У меня нет прогноза по ситуации Савченко, но у меня есть очень мрачный диагноз. Когда я сейчас писал книжку про Маяковского, я заметил: в 1923 году очень многие лирики перешли на другие жанры или просто замолчали. Это связано отчасти с отсутствием читателя, поскольку поэзия — явление концертное. Искусство — вообще явление концертное. Это не моя формула, а формула Льва Мочалова, петербургского искусствоведа. Когда нет восприятия, когда нет зрителя, искусство умирает. Это, конечно, не значит, что на необитаемом острове надо прекратить писать, но это будет другая литература, у неё будут другие стимулы, это будет аутотерапия. А вот для того, чтобы воспринять подвиг, нужна аудитория. Уже у Маяковского в 1930 году не было читателей, способных воспринять его самоубийство. Самоубийство тоже требует читателя, это тоже текст, это тоже послание. И когда он застрелился, все обсуждали только, действительно ли у него был сифилис, из-за которого он якобы застрелился, сколько он оставил денег и в каких отношениях находился с Брик и Полонской. Как совершенно правильно писал в своём дневнике один из современников: «Если бы выставили труп серийного убийцы, его точно так же пошли бы смотреть». Огромная толпа к гробу Маяковского — это не была толпа поклонников, это была толпа любопытствующих. Вот что сделала деградация 20-х годов. Это надо понимать, об этом надо говорить. Героический жест требует людей, способных это адаптировать, способных это воспринять, адаптировать это к своему пониманию.

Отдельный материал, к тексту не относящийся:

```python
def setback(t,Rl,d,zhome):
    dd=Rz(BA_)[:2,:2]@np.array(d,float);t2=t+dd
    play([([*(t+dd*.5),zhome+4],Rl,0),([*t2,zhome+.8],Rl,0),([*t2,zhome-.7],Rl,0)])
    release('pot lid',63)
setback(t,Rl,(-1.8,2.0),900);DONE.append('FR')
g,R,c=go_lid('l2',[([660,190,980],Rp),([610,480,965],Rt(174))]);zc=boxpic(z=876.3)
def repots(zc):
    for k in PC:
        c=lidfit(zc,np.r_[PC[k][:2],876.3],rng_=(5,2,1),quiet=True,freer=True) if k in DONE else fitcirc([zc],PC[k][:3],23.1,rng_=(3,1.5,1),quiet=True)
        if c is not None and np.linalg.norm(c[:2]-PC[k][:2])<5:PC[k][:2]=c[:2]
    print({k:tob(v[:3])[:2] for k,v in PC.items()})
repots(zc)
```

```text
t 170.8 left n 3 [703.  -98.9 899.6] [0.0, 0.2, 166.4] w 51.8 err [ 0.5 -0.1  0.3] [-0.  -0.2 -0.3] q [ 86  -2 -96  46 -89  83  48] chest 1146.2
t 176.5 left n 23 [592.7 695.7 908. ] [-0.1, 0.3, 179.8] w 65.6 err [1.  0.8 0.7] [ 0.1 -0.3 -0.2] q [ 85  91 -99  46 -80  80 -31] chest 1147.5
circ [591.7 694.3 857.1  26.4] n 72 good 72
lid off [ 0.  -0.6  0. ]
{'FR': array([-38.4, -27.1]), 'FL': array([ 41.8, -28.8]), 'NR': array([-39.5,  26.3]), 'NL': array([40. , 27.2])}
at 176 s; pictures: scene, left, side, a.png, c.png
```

Сегодня же героический жест вызывает в основном насмешки. Вот все хохочут, вспоминая Васисуалия Лоханкина, все хохочут над тем, что Савченко голодает, и когда она уже кончит голодать, и голодает ли до обеда или только до ужина. Вы поголодайте сами дня три (я про сухую голодовку не говорю, я говорю про воздержание от пищи), и я посмотрю на вас, издевающихся, таких весёлых, таких бодрых! Любой героический жест сегодня — будь то выход на демонстрацию, будь то попытка заявить свой votum separatum [особое мнение] на фоне тотального единомыслия… Она воспринимает прежде всего смех, смех подонков. Надо вам сказать, что смех, унижение, издевательство — это вообще очень часто реакция подонка. В лучшем случае, если вы не принимаете этого, тут можно посострадать человеку, который, по-старому говоря, заклёпан во узы. Человеку, который находится в тюрьме, вообще на Руси было принято сострадать вне зависимости от того, виноват он или нет, потому что по российским условиям та тюрьма, которая есть в России, превышает любой грех, в общем (конечно, кроме греха садистского убийства, я надеюсь).